An interview on urban data, citizen engagement strategies and smart city with Michiel de Lange from Utrecht University, Netherlands, who gave a lecture at the Data (for) Culture conference in Katowice in December 2017.
Michiel de Lange: The role of data in today’s cities is already pretty huge and will only become more important. Data are being used extensively by many cities throughout the world for a variety of purposes, like monitoring infrastructures and services, crime fighting, managing traffic, pedestrian flows, social media monitoring, risk analysis, and much much more.
Issues that concern me are, among others, that, first, the deployment of data tends to be primarily about management and control, and second, it tends to obscure from sight and scrutiny the myriad of implications for public urban life. My colleague Karin van Es already pointed out in another interview for Medialab Katowice, that data never speak for themselves.

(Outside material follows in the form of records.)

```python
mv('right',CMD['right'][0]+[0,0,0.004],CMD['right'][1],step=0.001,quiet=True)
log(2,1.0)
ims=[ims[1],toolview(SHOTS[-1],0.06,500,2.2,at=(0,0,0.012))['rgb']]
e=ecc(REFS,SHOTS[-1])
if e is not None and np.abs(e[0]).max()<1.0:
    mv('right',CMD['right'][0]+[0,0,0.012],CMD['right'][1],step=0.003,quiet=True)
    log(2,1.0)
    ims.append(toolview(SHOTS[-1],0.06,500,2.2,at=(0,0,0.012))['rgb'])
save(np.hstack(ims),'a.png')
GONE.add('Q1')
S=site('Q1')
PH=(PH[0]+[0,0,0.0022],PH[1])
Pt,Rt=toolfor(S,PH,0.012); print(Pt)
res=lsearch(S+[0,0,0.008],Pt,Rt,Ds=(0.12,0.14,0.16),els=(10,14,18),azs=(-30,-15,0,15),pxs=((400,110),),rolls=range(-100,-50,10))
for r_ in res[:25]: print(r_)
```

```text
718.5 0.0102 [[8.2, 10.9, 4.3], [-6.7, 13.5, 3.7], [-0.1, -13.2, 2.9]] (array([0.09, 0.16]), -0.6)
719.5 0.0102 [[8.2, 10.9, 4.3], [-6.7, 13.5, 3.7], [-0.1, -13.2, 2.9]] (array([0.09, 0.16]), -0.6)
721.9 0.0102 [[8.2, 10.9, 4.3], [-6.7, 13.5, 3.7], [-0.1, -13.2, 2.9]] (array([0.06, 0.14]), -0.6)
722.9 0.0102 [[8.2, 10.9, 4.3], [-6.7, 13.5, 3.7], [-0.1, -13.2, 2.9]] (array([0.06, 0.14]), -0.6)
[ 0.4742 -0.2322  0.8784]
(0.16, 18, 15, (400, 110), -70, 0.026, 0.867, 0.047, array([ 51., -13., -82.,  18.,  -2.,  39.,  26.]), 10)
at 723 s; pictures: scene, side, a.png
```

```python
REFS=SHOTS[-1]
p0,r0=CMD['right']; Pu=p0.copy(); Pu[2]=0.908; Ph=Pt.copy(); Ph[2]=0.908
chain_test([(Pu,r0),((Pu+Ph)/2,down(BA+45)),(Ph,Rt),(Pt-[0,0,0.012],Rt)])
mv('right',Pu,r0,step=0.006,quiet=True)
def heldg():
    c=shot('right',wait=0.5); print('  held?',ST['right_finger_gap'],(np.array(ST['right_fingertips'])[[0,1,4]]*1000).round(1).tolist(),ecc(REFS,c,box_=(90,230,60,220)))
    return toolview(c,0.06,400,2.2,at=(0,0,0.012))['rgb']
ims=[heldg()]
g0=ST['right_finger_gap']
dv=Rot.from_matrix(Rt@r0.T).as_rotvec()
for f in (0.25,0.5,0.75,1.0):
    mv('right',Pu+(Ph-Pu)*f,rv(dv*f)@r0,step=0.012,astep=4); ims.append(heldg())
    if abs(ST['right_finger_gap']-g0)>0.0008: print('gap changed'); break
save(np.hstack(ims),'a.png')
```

As we know, data are not given but taken. This process of taking data, and constructing a certain image of reality through data, I find very intriguing on an epistemological level. What kinds of knowledge does this foster, what cannot be known, what remains hidden from sight? Recently, I have explored this theme in a Critical Making workshop about urban data, which involved interdisciplinary teams of Humanities and Arts students and creative coders, working together on imagining the possible narratives behind data creation. Also, a yet untapped potential of using data for engaging citizens with their environment, and allowing them to have a say in the future of their cities. That is a longer-running programmatic theme I am interested in.
Businesses seem to move away from the initial overblown promises of the smart city as technology-driven urban management, and instead appear to turn to practical applications built on the Internet of Things. However, I believe that civic discourses around the smart city have gained a solid foothold.
Absolutely. This people-centric perspective is supported both in and outside of academia, by funding schemes, programs, organizations, researchers, artists, designers. For example, I am part of a recently awarded Creative Industries project called Designing for controversies in responsible smart cities, which is a collaboration between two Dutch universities, the municipality of Amersfoort (a mid-sized, centrally located city in the Netherlands), and various private partners.
In the next few years, we’ll investigate ways of engaging people with smart technologies by focussing on the frictions they engender. By involving a law office as a partner, legal questions about data ownership and proprietary vs. open data shall be addressed as part of our project. These are controversial issues that have not yet been adequately publicly discussed.
It is my hope that by focusing on such controversial issues, we shall be able to tell better stories about the civic datafied smart city. These stories will be very different from the frictionless, sanitized and boring technology-driven smart city visions.
Precisely because they highlight frictions and struggles, they will actually be more believable and relatable.
In the Netherlands and in the EU, there is a strong push for safety, as we see in efforts to expand the rights of government intelligence to collect and store data. Together with proprietary commercial interests in data, I think this is often at odds with the demand for more openness and the public potentials of data. We need to seriously consider whether key public services can be outsourced to commercial parties. Indeed, this is a political question of how to best organize and safeguard public services. Bottom line questions at stake in any municipal data project are: who actually benefits and how the project can best help to strengthen public values.
Data can help foster a civic commons in multiple ways. For example, data can help to create new publics around shared issues of concern, to visualize, and hence make actionable, otherwise abstract problems like air pollution, to create strong narratives about public concerns and ideals (what kind of city do we want?), and to pool resources to sustain collective efforts and contribute to the commons. I have written a draft paper about this.
When we focus on the data part of participatory smart cities, in my view, cities have to work hard on creating accessible, meaningful and empowering data interfaces. I am not a policy expert but I do have some rudimentary suggestions. On the procedural level of policy, this means involving a variety of groups and people, making sure their voices are heard and actually taken into account, allowing data platforms to be writable (citizens can contribute data themselves), and experimenting with productive formats for data-driven dialogues that are situated in meaningful places and events, rather than online only. On the conditional level of policy, it means safeguarding the public nature of participatory smart cities. We can think for instance about commons-based licensing systems (e.g. Creative Commons), determining clear indicators to assess public benefits of data, policy measures that stimulate the sharing of data, the formation of self-organized civic institutions and the inclusion of broad segments of society, and measures that protect public data resources from misuse and freeriders.
In my view, such solutions can only be useful when they do not merely support experiment but also prescribe or codify what happens with the results and who benefits, and makes sure that this passes the keystone of the public interest. Hence, in order to strengthen the public qualities of civic initiatives, the conditional, institutional level of (data) policies are just as important as the ‘urban labs’, the experiments, the prototypes, if not more in the long run. Otherwise, the sharing economy is just another word for neoliberal laissez-faire capitalism in which the social domain, too, becomes monetized. Moreover, not all citizen-led action is inherently good or desirable, so there needs to be a way to debate and negotiate desirability.